Rated 5 out of 5 by from Delicious without being too sweet Had some extra carrots to use up and decided to try these muffins. I made a couple of changes and they turned out amazingly well! Changes: - Flour: instead of 2 cups of flour, I used 1 cup of flour and 1 cup of rolled oats - Fruit: added extra raisins just bc I like more fruit overall - Sour cream/buttermilk: I used ½ cup of sour cream and ½ cup of buttermilk
Date published: 2022-01-07
Rated 1 out of 5 by from Dry dry dry These are extremely dry and flavorless. I followed the directions precisely. Still very very dry.

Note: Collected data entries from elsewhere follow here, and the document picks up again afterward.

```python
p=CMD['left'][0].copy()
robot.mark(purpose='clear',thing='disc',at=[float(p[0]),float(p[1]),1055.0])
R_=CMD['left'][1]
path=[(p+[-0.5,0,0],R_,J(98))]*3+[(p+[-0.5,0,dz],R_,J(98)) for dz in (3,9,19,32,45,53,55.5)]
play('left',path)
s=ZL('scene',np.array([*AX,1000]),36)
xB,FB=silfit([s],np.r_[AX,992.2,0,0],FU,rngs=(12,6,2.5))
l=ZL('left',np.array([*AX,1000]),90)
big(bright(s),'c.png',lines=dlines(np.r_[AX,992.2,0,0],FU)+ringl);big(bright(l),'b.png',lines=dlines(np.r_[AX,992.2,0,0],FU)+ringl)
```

Date published: 2019-10-07
Rated 5 out of 5 by from Made muffin top cookies with this recipe! I added fresh grated ginger and nuts to this recipe and made cookies instead of muffins. It came out great! Lots of compliments. I also used sour cream instead of buttermilk.
Date published: 2017-03-15
Rated 5 out of 5 by from Amazing dog friendly recipie This was amazing and I loved this recipie but my dogs loved it more this recipie was great and perfect considering the fact i can not I mean NOT COOK and my dog has very many allergies this was a great food to make my dogs because they ran out of dog treats and I didn't have enough stuff and time to get out the dog treat maker out make batter and fill the tray.
Date published: 2016-01-10
Rated 5 out of 5 by from Very Quick and Tasty! This recipe is quick and easy. The muffins are not overly sweet, the carrot flavor is mild and the golden raisins are a nice addition. I would probably want a stronger carrot flavor for carrot cake, but this is perfect for a muffin. I would definitely make this again!
Date published: 2015-02-04
Rated 5 out of 5 by from Simple and Taste Great These were really easy to make and taste great. I followed the recipe exactly and was careful not to overmix.